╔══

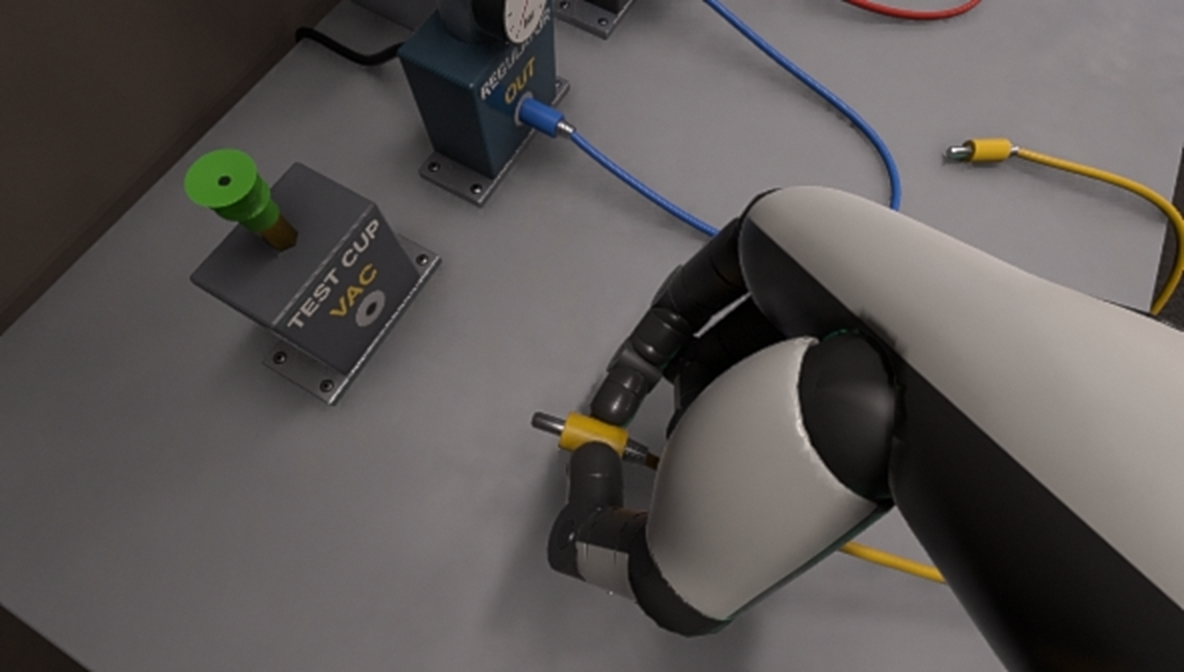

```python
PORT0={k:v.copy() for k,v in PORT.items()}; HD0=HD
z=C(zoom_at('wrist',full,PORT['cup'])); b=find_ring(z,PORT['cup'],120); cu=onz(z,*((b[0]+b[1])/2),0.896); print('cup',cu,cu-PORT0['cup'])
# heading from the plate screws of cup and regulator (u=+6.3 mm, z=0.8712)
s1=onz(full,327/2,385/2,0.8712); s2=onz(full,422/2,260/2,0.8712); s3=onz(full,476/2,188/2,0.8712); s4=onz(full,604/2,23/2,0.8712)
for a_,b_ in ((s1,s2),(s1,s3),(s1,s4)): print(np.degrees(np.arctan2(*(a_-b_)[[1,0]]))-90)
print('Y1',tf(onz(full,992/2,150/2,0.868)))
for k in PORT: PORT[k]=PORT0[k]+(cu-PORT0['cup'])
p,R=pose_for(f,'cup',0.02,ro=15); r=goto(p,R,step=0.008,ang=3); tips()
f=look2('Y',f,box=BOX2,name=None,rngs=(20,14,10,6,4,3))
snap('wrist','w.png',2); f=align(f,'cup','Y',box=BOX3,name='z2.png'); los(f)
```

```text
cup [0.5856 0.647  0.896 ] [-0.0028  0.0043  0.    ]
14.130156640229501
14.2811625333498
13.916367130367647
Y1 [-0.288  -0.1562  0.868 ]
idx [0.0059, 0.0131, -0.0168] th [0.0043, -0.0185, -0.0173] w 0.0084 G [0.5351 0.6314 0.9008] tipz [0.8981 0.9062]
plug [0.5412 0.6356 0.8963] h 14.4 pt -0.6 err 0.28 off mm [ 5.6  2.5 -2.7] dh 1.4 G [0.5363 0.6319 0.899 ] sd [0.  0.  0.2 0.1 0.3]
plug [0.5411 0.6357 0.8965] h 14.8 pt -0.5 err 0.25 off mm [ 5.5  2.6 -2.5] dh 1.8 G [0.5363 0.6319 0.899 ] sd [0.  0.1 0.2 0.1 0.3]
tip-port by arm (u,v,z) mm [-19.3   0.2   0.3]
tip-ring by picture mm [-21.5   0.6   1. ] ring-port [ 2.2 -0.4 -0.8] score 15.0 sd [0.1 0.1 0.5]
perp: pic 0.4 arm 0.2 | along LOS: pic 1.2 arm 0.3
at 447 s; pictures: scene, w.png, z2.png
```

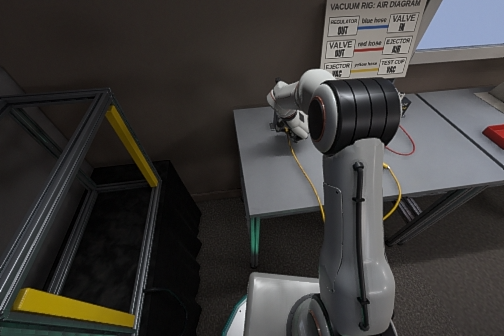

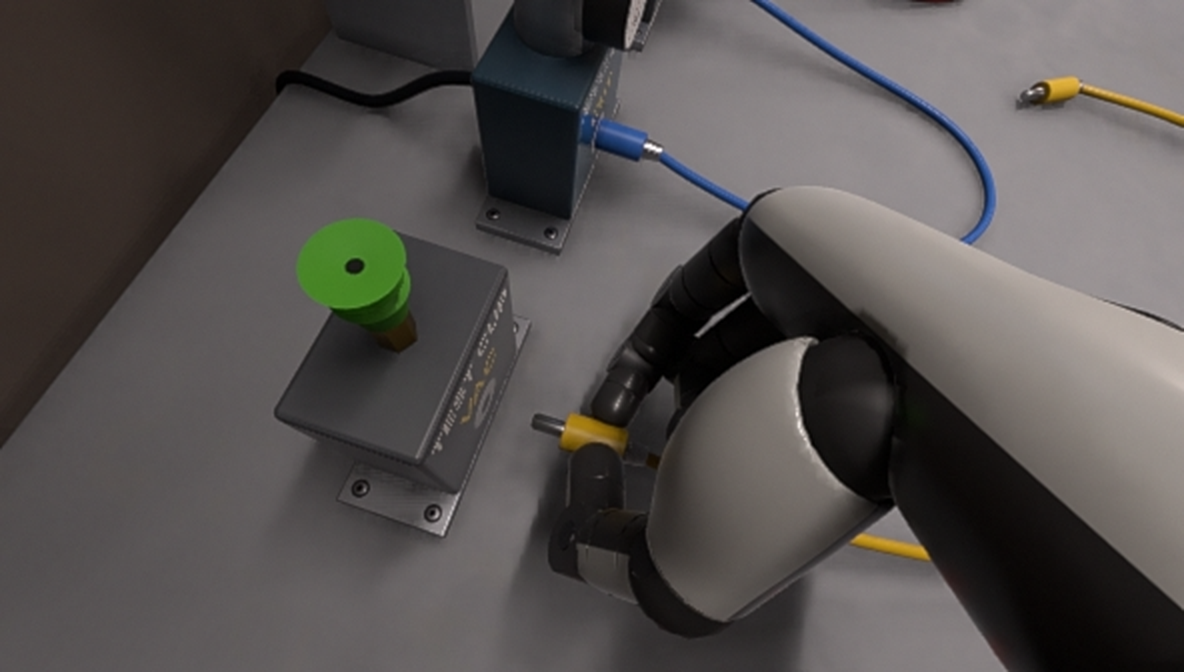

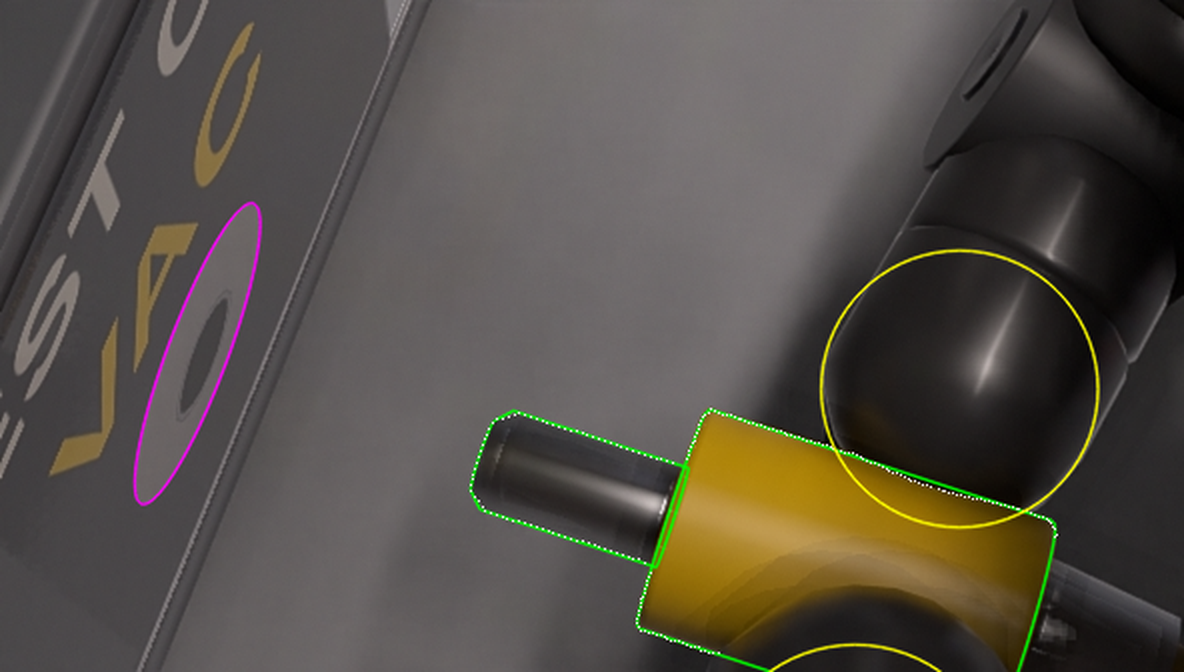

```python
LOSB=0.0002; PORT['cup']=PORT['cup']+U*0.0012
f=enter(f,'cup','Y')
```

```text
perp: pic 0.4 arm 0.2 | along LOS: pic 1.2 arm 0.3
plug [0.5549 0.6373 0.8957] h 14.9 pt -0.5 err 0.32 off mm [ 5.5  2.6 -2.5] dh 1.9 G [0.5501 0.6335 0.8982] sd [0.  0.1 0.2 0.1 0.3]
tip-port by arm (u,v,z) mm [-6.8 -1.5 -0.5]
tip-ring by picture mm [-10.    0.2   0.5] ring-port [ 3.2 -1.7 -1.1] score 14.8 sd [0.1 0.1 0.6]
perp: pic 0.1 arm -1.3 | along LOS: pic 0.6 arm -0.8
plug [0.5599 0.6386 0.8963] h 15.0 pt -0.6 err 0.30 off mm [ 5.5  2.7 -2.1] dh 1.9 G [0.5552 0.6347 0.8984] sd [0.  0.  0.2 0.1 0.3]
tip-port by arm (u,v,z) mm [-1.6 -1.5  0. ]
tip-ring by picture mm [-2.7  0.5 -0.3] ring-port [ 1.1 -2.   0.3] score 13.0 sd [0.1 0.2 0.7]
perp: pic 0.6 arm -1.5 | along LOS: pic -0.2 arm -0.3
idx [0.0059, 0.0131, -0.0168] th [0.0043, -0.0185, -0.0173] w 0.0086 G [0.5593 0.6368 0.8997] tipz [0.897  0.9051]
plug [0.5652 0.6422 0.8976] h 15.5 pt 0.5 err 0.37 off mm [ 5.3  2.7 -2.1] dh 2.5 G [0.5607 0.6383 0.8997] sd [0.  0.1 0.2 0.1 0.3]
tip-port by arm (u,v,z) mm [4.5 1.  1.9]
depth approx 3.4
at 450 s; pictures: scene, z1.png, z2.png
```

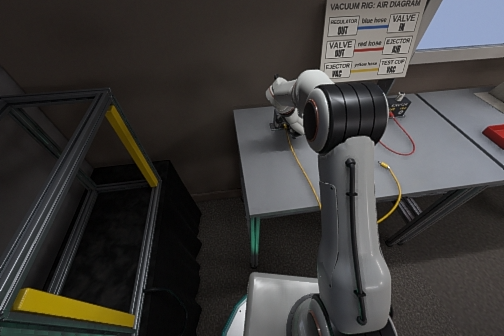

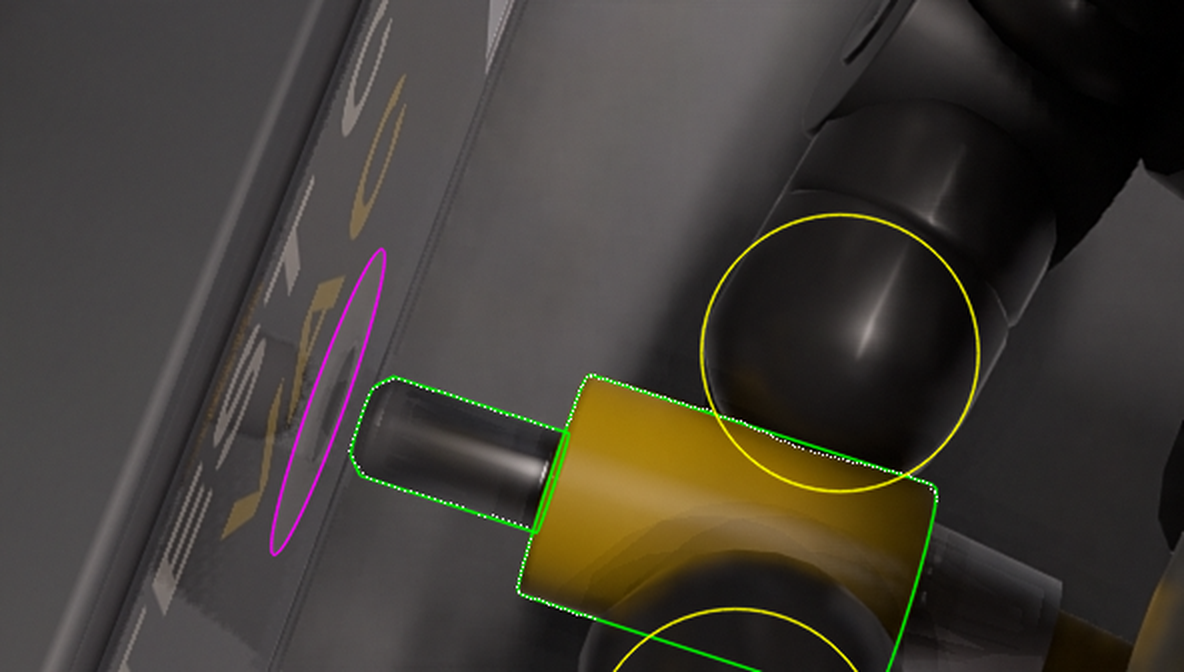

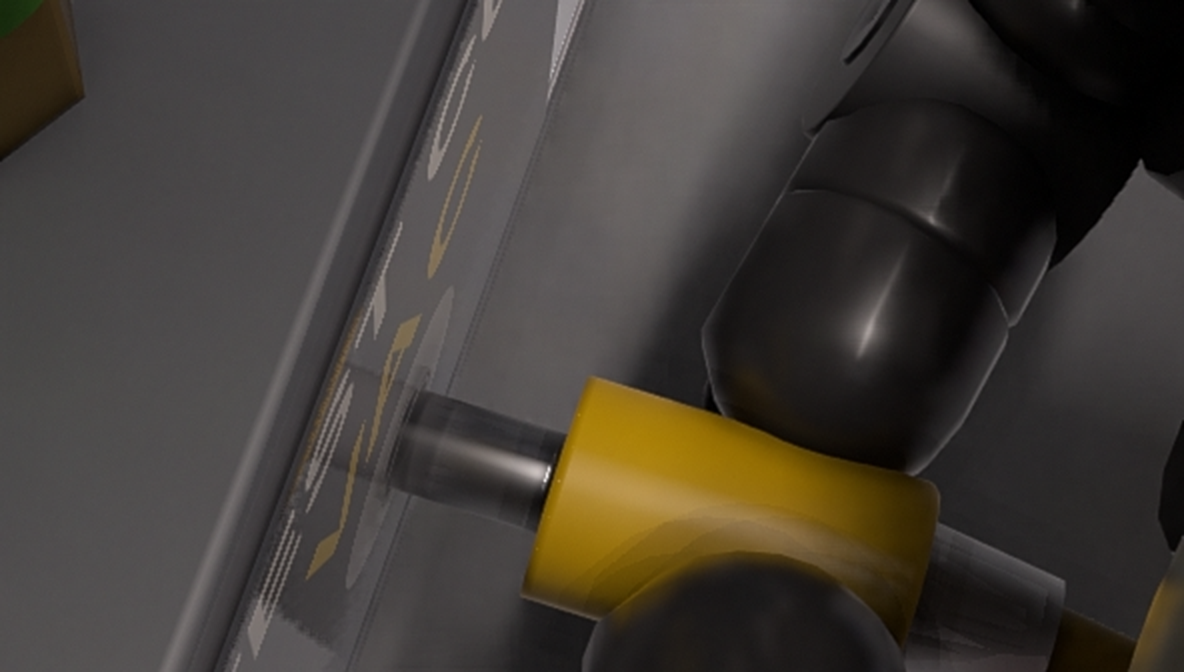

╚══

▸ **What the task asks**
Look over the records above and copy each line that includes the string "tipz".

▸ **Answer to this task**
idx [0.0059, 0.0131, -0.0168] th [0.0043, -0.0185, -0.0173] w 0.0084 G [0.5351 0.6314 0.9008] tipz [0.8981 0.9062]
idx [0.0059, 0.0131, -0.0168] th [0.0043, -0.0185, -0.0173] w 0.0086 G [0.5593 0.6368 0.8997] tipz [0.897  0.9051]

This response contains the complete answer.